Second order universal quantifier elimination restriction

Question

Dirk van Dalen in his Logic and Structure gives following universal elimination rule:

from $\forall_{X^n} \phi$ infer $\phi^*$

where $\phi^*$ is $\phi$ in which every occurence of $X^n(t_1, ..., t_n)$ was substituted by such $\rho(t_1, ..., t_n)$ ,where $\rho$ is formula, that no free variable of $t_i$ is captured by $\rho$.

He states this rule without any explanation. It do not understand why I can not capture any of free variables of $t_i$. I would intuitively expect that I can because if I proved that something is derivable for any formula $\rho$ why should I limit my self to some subset of all formulas?

Answer 1

Regarding the rules for SOL :

$$\frac{∀X^n \varphi }{\varphi^*}\quad ∀^2E$$

where [...] $\varphi^*$ is obtained from $\varphi$ by replacing each occurrence of $X^n(t_1,\ldots, t_n)$ by $\sigma(t_1,\ldots, t_n)$ for a certain formula $\sigma$, such that no free variables among the $t_i$ become bound after the substitution [and the same for $\exists^2I$, page 147]

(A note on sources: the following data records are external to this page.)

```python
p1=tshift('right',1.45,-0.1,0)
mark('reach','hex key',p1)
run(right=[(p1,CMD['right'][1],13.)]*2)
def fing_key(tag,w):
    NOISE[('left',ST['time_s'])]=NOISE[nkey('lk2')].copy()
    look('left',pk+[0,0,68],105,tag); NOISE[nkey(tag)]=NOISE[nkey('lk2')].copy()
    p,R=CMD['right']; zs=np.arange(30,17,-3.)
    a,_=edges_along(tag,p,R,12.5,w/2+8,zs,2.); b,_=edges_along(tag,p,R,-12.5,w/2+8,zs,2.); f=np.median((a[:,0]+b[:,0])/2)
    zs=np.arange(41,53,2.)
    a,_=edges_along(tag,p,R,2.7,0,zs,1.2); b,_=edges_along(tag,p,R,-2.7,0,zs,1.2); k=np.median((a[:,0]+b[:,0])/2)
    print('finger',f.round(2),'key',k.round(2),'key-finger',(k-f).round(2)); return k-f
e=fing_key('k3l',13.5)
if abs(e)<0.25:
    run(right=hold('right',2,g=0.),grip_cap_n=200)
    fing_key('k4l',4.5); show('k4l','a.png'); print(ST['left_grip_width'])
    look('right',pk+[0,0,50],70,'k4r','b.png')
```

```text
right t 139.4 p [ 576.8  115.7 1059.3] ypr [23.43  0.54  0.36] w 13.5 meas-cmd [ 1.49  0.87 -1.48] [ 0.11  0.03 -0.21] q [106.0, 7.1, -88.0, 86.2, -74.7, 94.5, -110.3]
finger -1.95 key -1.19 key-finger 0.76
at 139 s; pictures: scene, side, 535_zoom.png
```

the reason for the restriction is the same as for FOL: we have to avoid that a free occurrence of a variable in the formula $\sigma$ used in the substitution is captured by a quantifier already present into $\varphi$.

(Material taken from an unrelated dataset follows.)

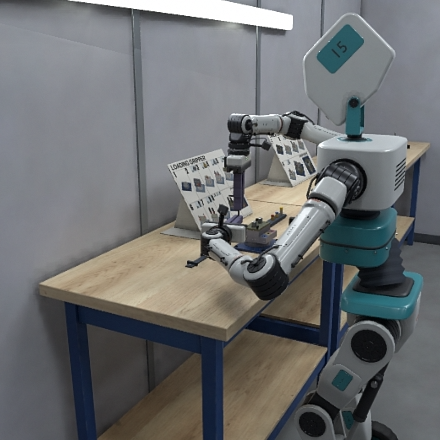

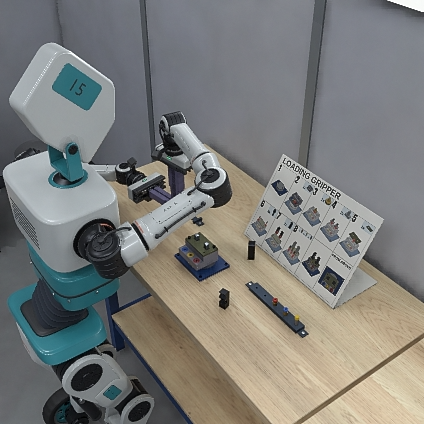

We must take into account than in SOL the variables are not only individual ones, but also predicate ones.

So, we can try with the following counter-example ...

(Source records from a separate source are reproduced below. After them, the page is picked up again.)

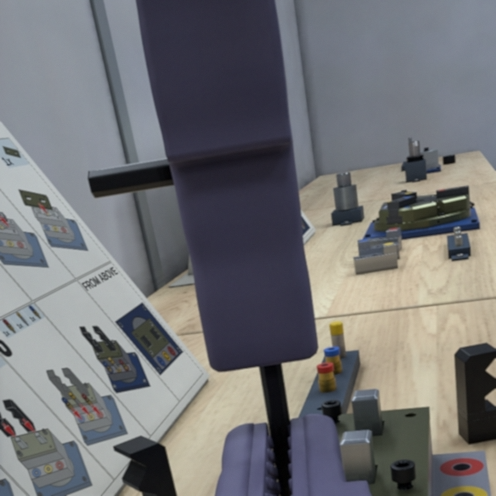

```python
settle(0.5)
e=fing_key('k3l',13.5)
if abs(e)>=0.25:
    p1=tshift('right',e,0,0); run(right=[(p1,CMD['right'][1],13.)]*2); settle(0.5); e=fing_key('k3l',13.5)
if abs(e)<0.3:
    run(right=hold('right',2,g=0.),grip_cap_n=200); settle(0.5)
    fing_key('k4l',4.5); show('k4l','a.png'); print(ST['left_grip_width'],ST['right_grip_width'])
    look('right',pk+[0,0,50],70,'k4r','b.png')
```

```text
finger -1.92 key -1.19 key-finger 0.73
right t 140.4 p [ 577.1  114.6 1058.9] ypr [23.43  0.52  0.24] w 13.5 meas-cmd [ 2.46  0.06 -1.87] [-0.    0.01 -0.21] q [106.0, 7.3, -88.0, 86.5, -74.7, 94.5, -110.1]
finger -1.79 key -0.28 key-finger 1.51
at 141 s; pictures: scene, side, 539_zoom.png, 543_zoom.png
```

From the quite harmless formula :

$\forall X \exists Y \forall x [Y(x) \leftrightarrow \lnot X(x)]$

substituting (illegally) $\sigma(x) := Y(x) \land (x = x)$ in place of $X(x)$, by ($\forall^2E$) we get :

$\exists Y \forall x [Y(x) \leftrightarrow \lnot (Y(x) \land (x = x))]$

i.e.

$\exists Y \forall x [Y(x) \leftrightarrow (Y(x) \rightarrow (x \ne x))]$.